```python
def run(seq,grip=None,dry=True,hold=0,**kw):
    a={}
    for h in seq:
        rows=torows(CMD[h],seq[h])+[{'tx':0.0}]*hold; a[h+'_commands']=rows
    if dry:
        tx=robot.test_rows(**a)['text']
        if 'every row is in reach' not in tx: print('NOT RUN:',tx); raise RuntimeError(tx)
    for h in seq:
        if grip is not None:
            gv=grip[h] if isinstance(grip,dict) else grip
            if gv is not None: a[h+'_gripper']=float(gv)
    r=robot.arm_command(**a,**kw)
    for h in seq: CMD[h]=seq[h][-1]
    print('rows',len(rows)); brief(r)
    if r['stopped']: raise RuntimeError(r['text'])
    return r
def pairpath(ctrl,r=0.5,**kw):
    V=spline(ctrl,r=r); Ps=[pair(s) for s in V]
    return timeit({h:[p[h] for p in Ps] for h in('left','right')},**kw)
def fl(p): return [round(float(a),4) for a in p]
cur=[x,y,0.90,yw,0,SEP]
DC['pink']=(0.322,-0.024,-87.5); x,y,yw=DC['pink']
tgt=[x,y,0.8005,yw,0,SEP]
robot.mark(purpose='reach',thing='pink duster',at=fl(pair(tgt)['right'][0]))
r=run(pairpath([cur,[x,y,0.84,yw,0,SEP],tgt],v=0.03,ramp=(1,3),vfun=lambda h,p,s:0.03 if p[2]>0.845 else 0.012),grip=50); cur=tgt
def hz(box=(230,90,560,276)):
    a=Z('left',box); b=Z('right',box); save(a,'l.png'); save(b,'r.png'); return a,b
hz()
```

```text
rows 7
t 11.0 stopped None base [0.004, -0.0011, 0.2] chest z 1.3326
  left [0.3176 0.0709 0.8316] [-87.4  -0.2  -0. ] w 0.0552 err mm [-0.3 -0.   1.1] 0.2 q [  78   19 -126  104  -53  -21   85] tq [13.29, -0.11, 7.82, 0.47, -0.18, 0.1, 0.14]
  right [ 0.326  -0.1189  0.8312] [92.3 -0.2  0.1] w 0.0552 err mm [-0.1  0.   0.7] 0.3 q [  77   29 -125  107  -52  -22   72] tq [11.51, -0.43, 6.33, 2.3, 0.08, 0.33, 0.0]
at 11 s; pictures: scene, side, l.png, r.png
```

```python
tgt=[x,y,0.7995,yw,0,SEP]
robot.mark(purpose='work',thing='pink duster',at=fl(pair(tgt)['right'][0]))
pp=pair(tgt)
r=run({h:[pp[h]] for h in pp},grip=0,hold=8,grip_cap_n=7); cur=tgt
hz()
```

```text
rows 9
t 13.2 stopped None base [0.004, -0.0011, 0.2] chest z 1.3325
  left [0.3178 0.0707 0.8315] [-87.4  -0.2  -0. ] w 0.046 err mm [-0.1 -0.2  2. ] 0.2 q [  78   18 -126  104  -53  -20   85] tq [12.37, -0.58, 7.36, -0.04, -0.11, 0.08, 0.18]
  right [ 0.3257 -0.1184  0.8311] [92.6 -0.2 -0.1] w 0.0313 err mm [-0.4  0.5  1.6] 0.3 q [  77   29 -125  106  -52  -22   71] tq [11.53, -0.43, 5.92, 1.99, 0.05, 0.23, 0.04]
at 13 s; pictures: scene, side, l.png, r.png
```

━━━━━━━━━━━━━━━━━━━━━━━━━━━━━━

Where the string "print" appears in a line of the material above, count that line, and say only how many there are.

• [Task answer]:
2